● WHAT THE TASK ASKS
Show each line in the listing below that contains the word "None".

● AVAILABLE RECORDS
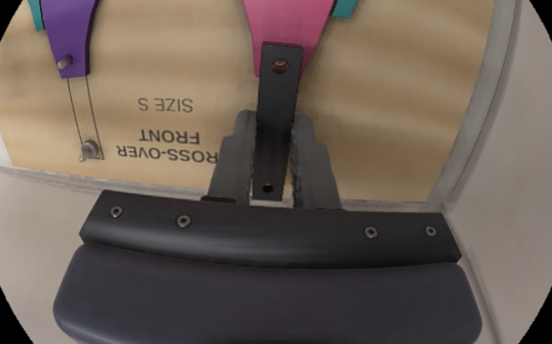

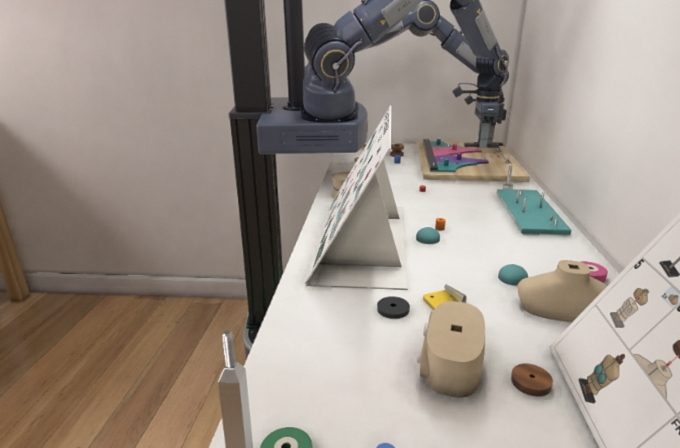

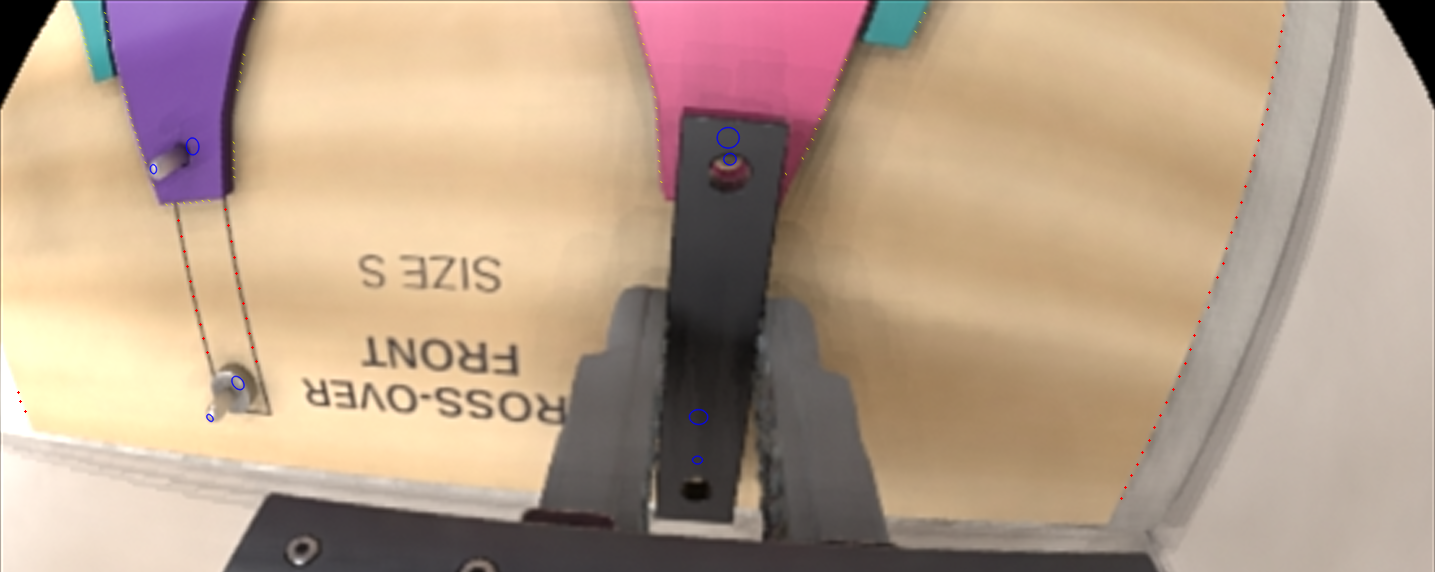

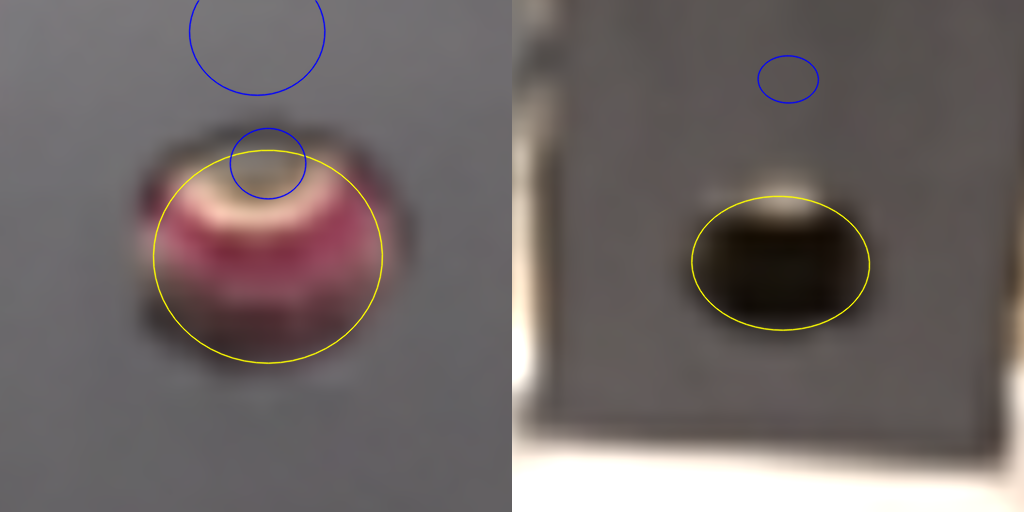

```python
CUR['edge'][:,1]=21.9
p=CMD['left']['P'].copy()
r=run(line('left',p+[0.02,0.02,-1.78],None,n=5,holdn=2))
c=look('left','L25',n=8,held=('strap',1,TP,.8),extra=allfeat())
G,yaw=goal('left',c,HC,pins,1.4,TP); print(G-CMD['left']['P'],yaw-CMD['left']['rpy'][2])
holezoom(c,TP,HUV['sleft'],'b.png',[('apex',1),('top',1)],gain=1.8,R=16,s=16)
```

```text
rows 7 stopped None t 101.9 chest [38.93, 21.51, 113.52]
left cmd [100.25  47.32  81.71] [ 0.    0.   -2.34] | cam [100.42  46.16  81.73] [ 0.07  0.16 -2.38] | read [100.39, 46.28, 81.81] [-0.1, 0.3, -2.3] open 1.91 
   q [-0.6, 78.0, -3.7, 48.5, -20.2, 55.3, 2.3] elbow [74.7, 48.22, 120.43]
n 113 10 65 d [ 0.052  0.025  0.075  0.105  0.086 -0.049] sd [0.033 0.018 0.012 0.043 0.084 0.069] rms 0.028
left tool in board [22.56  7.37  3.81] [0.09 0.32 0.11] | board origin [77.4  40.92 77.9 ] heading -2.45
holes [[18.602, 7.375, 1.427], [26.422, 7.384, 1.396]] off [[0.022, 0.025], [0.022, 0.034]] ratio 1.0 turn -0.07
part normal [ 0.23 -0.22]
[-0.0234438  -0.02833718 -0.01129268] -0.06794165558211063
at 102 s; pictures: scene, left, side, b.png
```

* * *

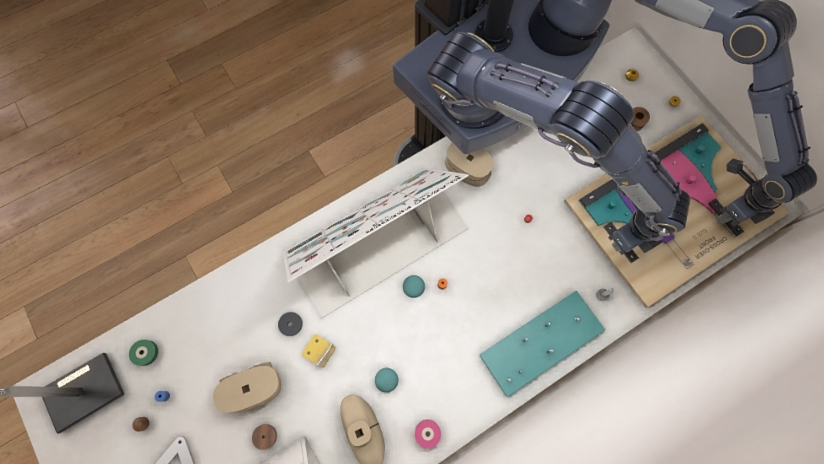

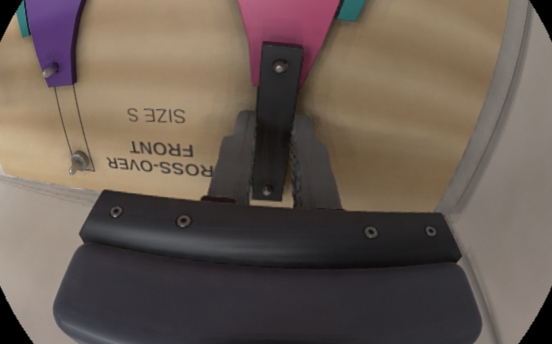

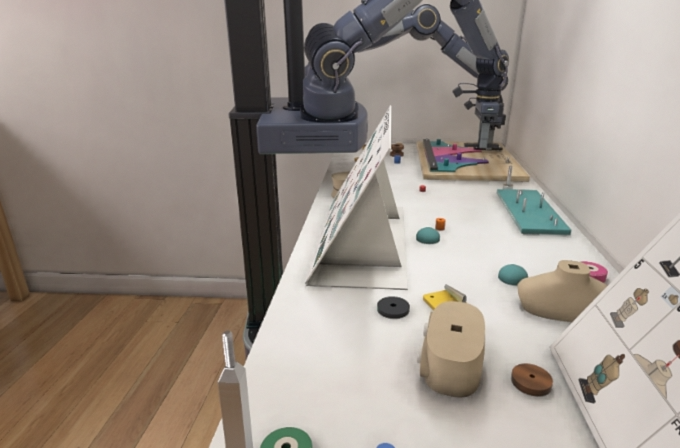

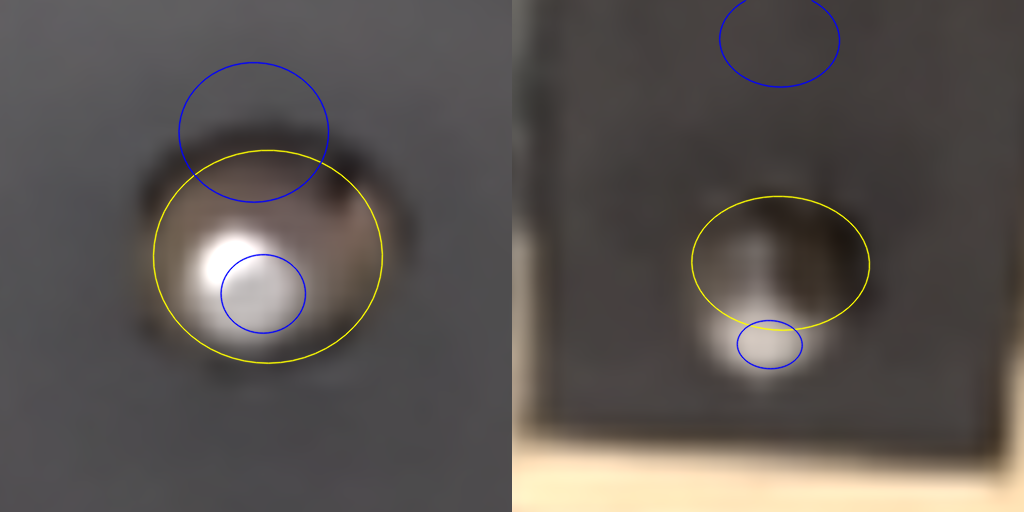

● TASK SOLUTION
r=run(line('left',p+[0.02,0.02,-1.78],None,n=5,holdn=2))
rows 7 stopped None t 101.9 chest [38.93, 21.51, 113.52]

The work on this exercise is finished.